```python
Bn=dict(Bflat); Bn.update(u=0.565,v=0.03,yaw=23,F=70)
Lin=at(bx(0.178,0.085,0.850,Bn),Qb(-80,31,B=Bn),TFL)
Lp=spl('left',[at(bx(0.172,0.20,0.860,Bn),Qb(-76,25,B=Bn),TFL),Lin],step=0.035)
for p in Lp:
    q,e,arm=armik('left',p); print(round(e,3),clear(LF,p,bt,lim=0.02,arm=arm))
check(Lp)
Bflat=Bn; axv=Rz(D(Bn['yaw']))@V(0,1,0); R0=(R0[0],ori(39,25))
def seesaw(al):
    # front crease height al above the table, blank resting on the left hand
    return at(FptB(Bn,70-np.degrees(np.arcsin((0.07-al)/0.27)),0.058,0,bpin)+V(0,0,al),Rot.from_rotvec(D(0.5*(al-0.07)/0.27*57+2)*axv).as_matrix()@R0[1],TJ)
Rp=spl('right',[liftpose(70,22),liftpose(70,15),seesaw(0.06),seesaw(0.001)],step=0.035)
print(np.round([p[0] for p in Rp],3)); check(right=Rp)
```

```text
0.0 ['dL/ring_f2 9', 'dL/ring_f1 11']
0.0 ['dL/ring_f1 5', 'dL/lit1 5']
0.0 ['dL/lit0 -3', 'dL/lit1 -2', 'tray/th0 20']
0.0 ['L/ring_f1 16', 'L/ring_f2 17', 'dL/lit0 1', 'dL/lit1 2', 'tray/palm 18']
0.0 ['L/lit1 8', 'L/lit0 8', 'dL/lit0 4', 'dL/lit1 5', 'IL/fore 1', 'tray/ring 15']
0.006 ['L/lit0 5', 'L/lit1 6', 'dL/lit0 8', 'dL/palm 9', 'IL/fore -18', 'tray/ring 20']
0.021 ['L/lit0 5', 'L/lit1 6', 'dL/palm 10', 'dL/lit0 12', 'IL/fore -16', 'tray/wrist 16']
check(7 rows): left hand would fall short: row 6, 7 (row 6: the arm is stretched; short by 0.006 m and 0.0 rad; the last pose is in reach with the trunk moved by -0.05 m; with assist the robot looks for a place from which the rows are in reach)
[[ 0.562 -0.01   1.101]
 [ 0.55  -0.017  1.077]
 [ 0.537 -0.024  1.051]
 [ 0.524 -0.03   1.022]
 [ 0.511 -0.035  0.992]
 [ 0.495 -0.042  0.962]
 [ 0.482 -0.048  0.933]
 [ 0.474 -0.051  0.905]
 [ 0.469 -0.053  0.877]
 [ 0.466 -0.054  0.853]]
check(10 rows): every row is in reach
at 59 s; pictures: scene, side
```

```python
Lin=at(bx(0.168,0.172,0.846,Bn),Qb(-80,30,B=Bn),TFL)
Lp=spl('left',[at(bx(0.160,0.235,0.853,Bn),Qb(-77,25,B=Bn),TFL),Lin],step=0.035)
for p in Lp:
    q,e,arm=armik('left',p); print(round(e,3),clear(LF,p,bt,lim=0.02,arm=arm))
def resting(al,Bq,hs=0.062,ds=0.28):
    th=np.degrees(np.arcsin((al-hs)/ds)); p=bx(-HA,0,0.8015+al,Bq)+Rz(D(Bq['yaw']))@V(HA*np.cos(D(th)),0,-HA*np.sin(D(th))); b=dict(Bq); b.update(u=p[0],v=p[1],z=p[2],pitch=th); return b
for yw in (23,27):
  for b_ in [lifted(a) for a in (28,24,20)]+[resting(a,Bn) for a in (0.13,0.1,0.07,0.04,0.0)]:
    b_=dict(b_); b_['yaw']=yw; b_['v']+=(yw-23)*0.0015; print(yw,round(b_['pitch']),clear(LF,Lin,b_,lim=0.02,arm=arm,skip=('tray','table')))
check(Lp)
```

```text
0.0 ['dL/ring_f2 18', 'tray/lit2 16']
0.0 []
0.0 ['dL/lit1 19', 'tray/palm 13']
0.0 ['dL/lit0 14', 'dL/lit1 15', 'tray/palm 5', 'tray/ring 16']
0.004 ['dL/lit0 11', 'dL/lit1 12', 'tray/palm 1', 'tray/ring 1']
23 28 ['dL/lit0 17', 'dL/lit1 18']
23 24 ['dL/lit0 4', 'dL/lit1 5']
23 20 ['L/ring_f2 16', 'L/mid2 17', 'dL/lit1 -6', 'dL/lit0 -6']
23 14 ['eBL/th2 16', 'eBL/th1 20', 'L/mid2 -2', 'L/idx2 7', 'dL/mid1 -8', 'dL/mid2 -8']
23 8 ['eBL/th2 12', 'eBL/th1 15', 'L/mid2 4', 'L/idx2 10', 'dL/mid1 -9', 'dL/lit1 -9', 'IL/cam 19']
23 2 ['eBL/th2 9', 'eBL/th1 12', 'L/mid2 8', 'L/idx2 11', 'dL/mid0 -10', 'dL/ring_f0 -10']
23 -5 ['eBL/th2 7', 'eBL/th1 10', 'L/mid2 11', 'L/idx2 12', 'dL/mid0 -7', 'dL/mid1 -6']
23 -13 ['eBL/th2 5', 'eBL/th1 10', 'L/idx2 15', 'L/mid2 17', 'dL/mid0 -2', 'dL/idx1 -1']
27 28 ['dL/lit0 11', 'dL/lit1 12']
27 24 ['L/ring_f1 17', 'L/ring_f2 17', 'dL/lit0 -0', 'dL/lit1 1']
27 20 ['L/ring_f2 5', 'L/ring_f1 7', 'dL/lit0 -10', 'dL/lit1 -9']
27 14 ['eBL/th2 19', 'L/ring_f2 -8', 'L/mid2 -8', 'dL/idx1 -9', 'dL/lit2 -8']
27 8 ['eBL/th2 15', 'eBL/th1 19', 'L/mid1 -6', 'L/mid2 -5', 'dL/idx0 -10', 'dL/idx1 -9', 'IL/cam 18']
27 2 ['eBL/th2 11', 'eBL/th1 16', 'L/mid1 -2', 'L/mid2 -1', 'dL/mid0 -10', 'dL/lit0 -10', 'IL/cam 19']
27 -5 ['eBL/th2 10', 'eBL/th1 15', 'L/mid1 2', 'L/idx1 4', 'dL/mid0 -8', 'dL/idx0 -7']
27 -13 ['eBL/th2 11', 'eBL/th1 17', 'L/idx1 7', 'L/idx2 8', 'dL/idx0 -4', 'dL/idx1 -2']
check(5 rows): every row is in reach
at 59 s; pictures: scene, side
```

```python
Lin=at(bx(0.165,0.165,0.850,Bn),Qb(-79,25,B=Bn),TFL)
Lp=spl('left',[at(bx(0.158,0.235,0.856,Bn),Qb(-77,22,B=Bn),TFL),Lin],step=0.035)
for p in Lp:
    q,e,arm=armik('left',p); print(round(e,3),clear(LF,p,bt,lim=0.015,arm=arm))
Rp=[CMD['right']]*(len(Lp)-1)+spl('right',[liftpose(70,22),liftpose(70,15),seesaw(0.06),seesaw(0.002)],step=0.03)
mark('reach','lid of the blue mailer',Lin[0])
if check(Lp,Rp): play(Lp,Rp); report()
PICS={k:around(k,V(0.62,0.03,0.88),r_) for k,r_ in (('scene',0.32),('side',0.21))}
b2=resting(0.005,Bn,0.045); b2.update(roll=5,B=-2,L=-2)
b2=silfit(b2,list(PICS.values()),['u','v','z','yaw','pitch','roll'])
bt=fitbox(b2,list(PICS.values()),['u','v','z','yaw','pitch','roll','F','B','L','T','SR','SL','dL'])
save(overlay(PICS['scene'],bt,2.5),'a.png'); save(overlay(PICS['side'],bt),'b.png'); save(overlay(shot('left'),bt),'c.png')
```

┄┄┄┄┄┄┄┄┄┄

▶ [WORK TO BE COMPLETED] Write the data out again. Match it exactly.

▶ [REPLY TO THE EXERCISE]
```python
Bn=dict(Bflat); Bn.update(u=0.565,v=0.03,yaw=23,F=70)
Lin=at(bx(0.178,0.085,0.850,Bn),Qb(-80,31,B=Bn),TFL)
Lp=spl('left',[at(bx(0.172,0.20,0.860,Bn),Qb(-76,25,B=Bn),TFL),Lin],step=0.035)
for p in Lp:
    q,e,arm=armik('left',p); print(round(e,3),clear(LF,p,bt,lim=0.02,arm=arm))
check(Lp)
Bflat=Bn; axv=Rz(D(Bn['yaw']))@V(0,1,0); R0=(R0[0],ori(39,25))
def seesaw(al):
    # front crease height al above the table, blank resting on the left hand
    return at(FptB(Bn,70-np.degrees(np.arcsin((0.07-al)/0.27)),0.058,0,bpin)+V(0,0,al),Rot.from_rotvec(D(0.5*(al-0.07)/0.27*57+2)*axv).as_matrix()@R0[1],TJ)
Rp=spl('right',[liftpose(70,22),liftpose(70,15),seesaw(0.06),seesaw(0.001)],step=0.035)
print(np.round([p[0] for p in Rp],3)); check(right=Rp)
```

```text
0.0 ['dL/ring_f2 9', 'dL/ring_f1 11']
0.0 ['dL/ring_f1 5', 'dL/lit1 5']
0.0 ['dL/lit0 -3', 'dL/lit1 -2', 'tray/th0 20']
0.0 ['L/ring_f1 16', 'L/ring_f2 17', 'dL/lit0 1', 'dL/lit1 2', 'tray/palm 18']
0.0 ['L/lit1 8', 'L/lit0 8', 'dL/lit0 4', 'dL/lit1 5', 'IL/fore 1', 'tray/ring 15']
0.006 ['L/lit0 5', 'L/lit1 6', 'dL/lit0 8', 'dL/palm 9', 'IL/fore -18', 'tray/ring 20']
0.021 ['L/lit0 5', 'L/lit1 6', 'dL/palm 10', 'dL/lit0 12', 'IL/fore -16', 'tray/wrist 16']
check(7 rows): left hand would fall short: row 6, 7 (row 6: the arm is stretched; short by 0.006 m and 0.0 rad; the last pose is in reach with the trunk moved by -0.05 m; with assist the robot looks for a place from which the rows are in reach)
[[ 0.562 -0.01   1.101]
 [ 0.55  -0.017  1.077]
 [ 0.537 -0.024  1.051]
 [ 0.524 -0.03   1.022]
 [ 0.511 -0.035  0.992]
 [ 0.495 -0.042  0.962]
 [ 0.482 -0.048  0.933]
 [ 0.474 -0.051  0.905]
 [ 0.469 -0.053  0.877]
 [ 0.466 -0.054  0.853]]
check(10 rows): every row is in reach
at 59 s; pictures: scene, side
```

```python
Lin=at(bx(0.168,0.172,0.846,Bn),Qb(-80,30,B=Bn),TFL)
Lp=spl('left',[at(bx(0.160,0.235,0.853,Bn),Qb(-77,25,B=Bn),TFL),Lin],step=0.035)
for p in Lp:
    q,e,arm=armik('left',p); print(round(e,3),clear(LF,p,bt,lim=0.02,arm=arm))
def resting(al,Bq,hs=0.062,ds=0.28):
    th=np.degrees(np.arcsin((al-hs)/ds)); p=bx(-HA,0,0.8015+al,Bq)+Rz(D(Bq['yaw']))@V(HA*np.cos(D(th)),0,-HA*np.sin(D(th))); b=dict(Bq); b.update(u=p[0],v=p[1],z=p[2],pitch=th); return b
for yw in (23,27):
  for b_ in [lifted(a) for a in (28,24,20)]+[resting(a,Bn) for a in (0.13,0.1,0.07,0.04,0.0)]:
    b_=dict(b_); b_['yaw']=yw; b_['v']+=(yw-23)*0.0015; print(yw,round(b_['pitch']),clear(LF,Lin,b_,lim=0.02,arm=arm,skip=('tray','table')))
check(Lp)
```

```text
0.0 ['dL/ring_f2 18', 'tray/lit2 16']
0.0 []
0.0 ['dL/lit1 19', 'tray/palm 13']
0.0 ['dL/lit0 14', 'dL/lit1 15', 'tray/palm 5', 'tray/ring 16']
0.004 ['dL/lit0 11', 'dL/lit1 12', 'tray/palm 1', 'tray/ring 1']
23 28 ['dL/lit0 17', 'dL/lit1 18']
23 24 ['dL/lit0 4', 'dL/lit1 5']
23 20 ['L/ring_f2 16', 'L/mid2 17', 'dL/lit1 -6', 'dL/lit0 -6']
23 14 ['eBL/th2 16', 'eBL/th1 20', 'L/mid2 -2', 'L/idx2 7', 'dL/mid1 -8', 'dL/mid2 -8']
23 8 ['eBL/th2 12', 'eBL/th1 15', 'L/mid2 4', 'L/idx2 10', 'dL/mid1 -9', 'dL/lit1 -9', 'IL/cam 19']
23 2 ['eBL/th2 9', 'eBL/th1 12', 'L/mid2 8', 'L/idx2 11', 'dL/mid0 -10', 'dL/ring_f0 -10']
23 -5 ['eBL/th2 7', 'eBL/th1 10', 'L/mid2 11', 'L/idx2 12', 'dL/mid0 -7', 'dL/mid1 -6']
23 -13 ['eBL/th2 5', 'eBL/th1 10', 'L/idx2 15', 'L/mid2 17', 'dL/mid0 -2', 'dL/idx1 -1']
27 28 ['dL/lit0 11', 'dL/lit1 12']
27 24 ['L/ring_f1 17', 'L/ring_f2 17', 'dL/lit0 -0', 'dL/lit1 1']
27 20 ['L/ring_f2 5', 'L/ring_f1 7', 'dL/lit0 -10', 'dL/lit1 -9']
27 14 ['eBL/th2 19', 'L/ring_f2 -8', 'L/mid2 -8', 'dL/idx1 -9', 'dL/lit2 -8']
27 8 ['eBL/th2 15', 'eBL/th1 19', 'L/mid1 -6', 'L/mid2 -5', 'dL/idx0 -10', 'dL/idx1 -9', 'IL/cam 18']
27 2 ['eBL/th2 11', 'eBL/th1 16', 'L/mid1 -2', 'L/mid2 -1', 'dL/mid0 -10', 'dL/lit0 -10', 'IL/cam 19']
27 -5 ['eBL/th2 10', 'eBL/th1 15', 'L/mid1 2', 'L/idx1 4', 'dL/mid0 -8', 'dL/idx0 -7']
27 -13 ['eBL/th2 11', 'eBL/th1 17', 'L/idx1 7', 'L/idx2 8', 'dL/idx0 -4', 'dL/idx1 -2']
check(5 rows): every row is in reach
at 59 s; pictures: scene, side
```

```python
Lin=at(bx(0.165,0.165,0.850,Bn),Qb(-79,25,B=Bn),TFL)
Lp=spl('left',[at(bx(0.158,0.235,0.856,Bn),Qb(-77,22,B=Bn),TFL),Lin],step=0.035)
for p in Lp:
    q,e,arm=armik('left',p); print(round(e,3),clear(LF,p,bt,lim=0.015,arm=arm))
Rp=[CMD['right']]*(len(Lp)-1)+spl('right',[liftpose(70,22),liftpose(70,15),seesaw(0.06),seesaw(0.002)],step=0.03)
mark('reach','lid of the blue mailer',Lin[0])
if check(Lp,Rp): play(Lp,Rp); report()
PICS={k:around(k,V(0.62,0.03,0.88),r_) for k,r_ in (('scene',0.32),('side',0.21))}
b2=resting(0.005,Bn,0.045); b2.update(roll=5,B=-2,L=-2)
b2=silfit(b2,list(PICS.values()),['u','v','z','yaw','pitch','roll'])
bt=fitbox(b2,list(PICS.values()),['u','v','z','yaw','pitch','roll','F','B','L','T','SR','SL','dL'])
save(overlay(PICS['scene'],bt,2.5),'a.png'); save(overlay(PICS['side'],bt),'b.png'); save(overlay(shot('left'),bt),'c.png')
```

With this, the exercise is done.